Perhaps the secret to cohabitation is precisely this: stop seeing skunks as enemies and start seeing them as neighbors. Neighbors with a slightly intense self-defense system, sure, but neighbors nonetheless!
So next time you come across one, think twice before running away or chasing it away with a broom (6 meters/20 feet is its spray range, remember!). Instead, observe it: you might discover, as I did, that it’s not as dangerous as people say.
Tell me in the comments: have you ever had an encounter with a skunk? How did it go? I can’t wait to read your stories, I have a feeling they’re going to be delicious!!
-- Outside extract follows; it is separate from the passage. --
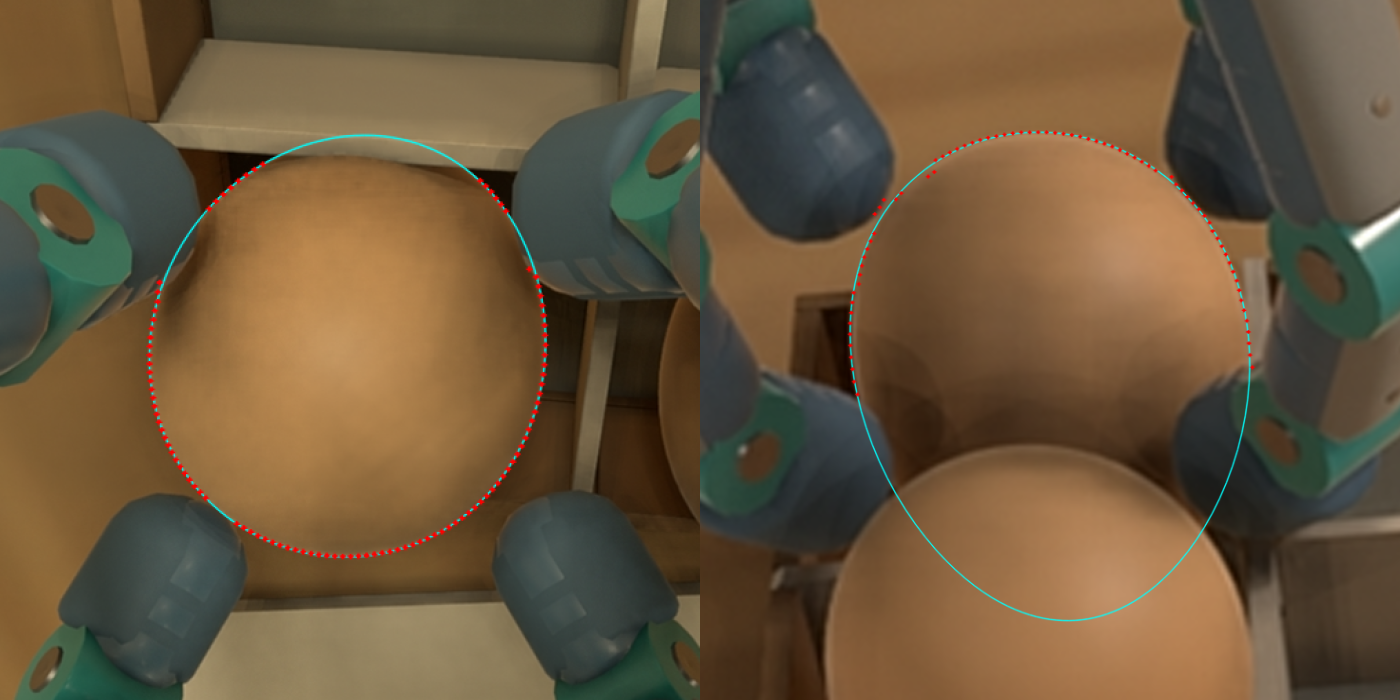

Maybe I’m too much a city girl but I do not want to cohabitate with this creature! Cute little animals, but very thankful we don’t seem to have any in our immediate area. I’m sure they are out there, but luckily never have seen one. Plus the risk of rabies is quite high. Skunks I am told are in the top 3 depending on your part of the country
Good article, thank you !
Here in Central Florida we also have Eastern Spotted Skunks (Spilogale putorius). They’re a little smaller and more secretive than their larger striped counterparts. Both are good neighbors really. I get to see them once in a great while late at night when my dog needs a nighttime adventure walk. Luckily my domestic terror machine (14 ponds of enthusiasm) is on a leash so no skunk gets trampled in her happiness to investigate them. She is always extremely interested in them and seems fascinated by their scents. Thank you for the excellent article!
I went out to the garage to feed our cats one night and it took me a moment to realize there were three instead of two. The two felines were watching a third snuffle around an empty bag of food. Thankfully it didn’t seem bothered and I managed to get the cats out before anything bad happened. Eventually the skunk ambled out without discharging anything smelly.
Sorry my poor gentle dog got skunked. The smell lingers forever. You don’t even realize you still stink until you are in the line in a grocery store and everyone lets you go ahead.
We did the formula you suggest but for months every time the dog got wet it smelled again.
A horrible memory
Many years ago, my friend, who is a nuisance trapper, brought me a tiny baby skunk. I fed it with a syringe and carried it in a fanny pack to keep it warm. Blossom grew up and lived with the cats on our farm and never sprayed anyone. Ultimately, she ate 12 baby chicks one night in the hen house so we released her on a large wooded property we owned. We had many diverse animals on our farm over the years and it was a great learning experience for our kids.
Thanks so much for this great article! I learned a lot. I will try to stay 20 feet away from any visitors I encounter. I had no idea their ‘spray’ range could reach that far!